# Can anyone help me proofing this? This is not homework.

• yungman
In summary, the conversation is discussing the derivation of Green's function, where the goal is to prove the equation \frac{x}{r} \frac{\partial u}{\partial x} + \frac{y}{r} \frac{\partial u}{\partial y} +\frac{z}{r} \frac{\partial u}{\partial z} \;=\; \frac{\partial u}{\partial r} using the chain rule. However, the person is unsure how to proceed and needs guidance on how to find \frac{\partial x}{\partial r}.
yungman
This is part of a bigger derivation of Green's function. The book just jump to the ending and I cannot understand how to do this.
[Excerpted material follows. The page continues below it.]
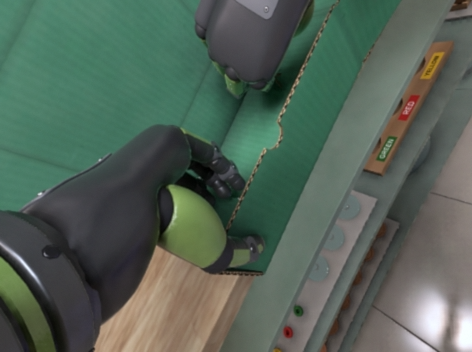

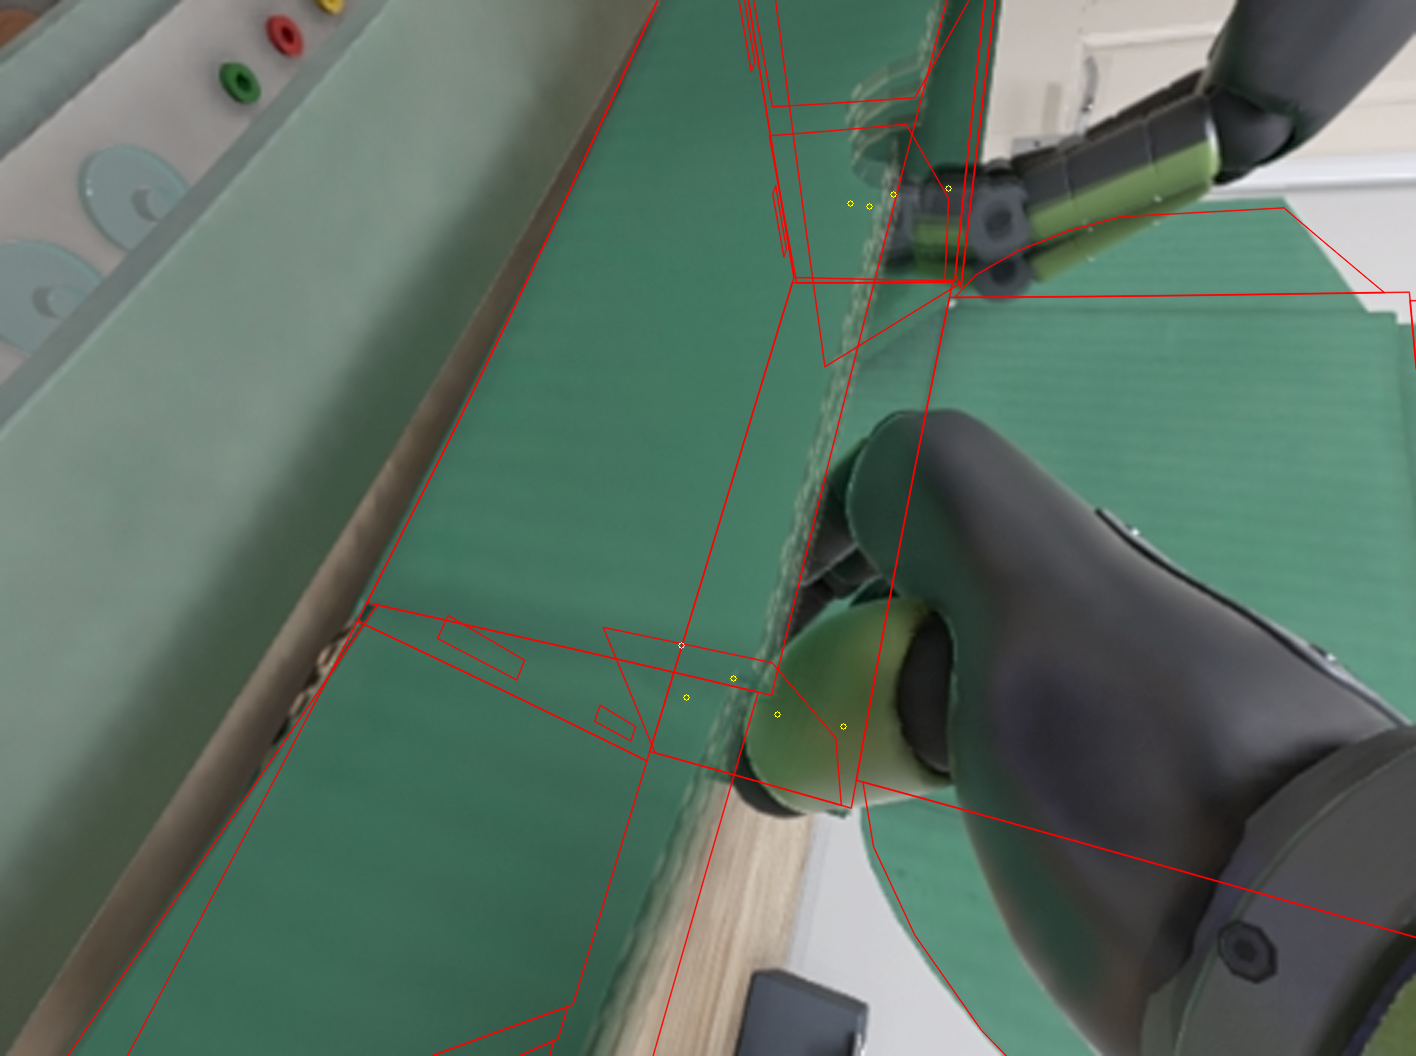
I need someone to give me guidence how to proof this:

$$\frac{x}{r} \frac{\partial u}{\partial x} + \frac{y}{r} \frac{\partial u}{\partial y} +\frac{z}{r} \frac{\partial u}{\partial z} \;=\; \frac{\partial u}{\partial r}$$

Where

$$r=\sqrt{x^2+y^2+z^2}$$

This is not a homework problem.

Thanks

Use the chain rule:

$$\frac{\partial u}{\partial r}=\frac{\partial u}{\partial x}\frac{\partial x}{\partial r}+\cdots$$

cristo said:
Use the chain rule:

$$\frac{\partial u}{\partial r}=\frac{\partial u}{\partial x}\frac{\partial x}{\partial r}+\cdots$$

I thought of that, but what is $$\frac{\partial x}{\partial r}$$

I know

$$\frac{\partial r}{\partial x}=\frac{x}{r}$$

That's exactly where I got stuck!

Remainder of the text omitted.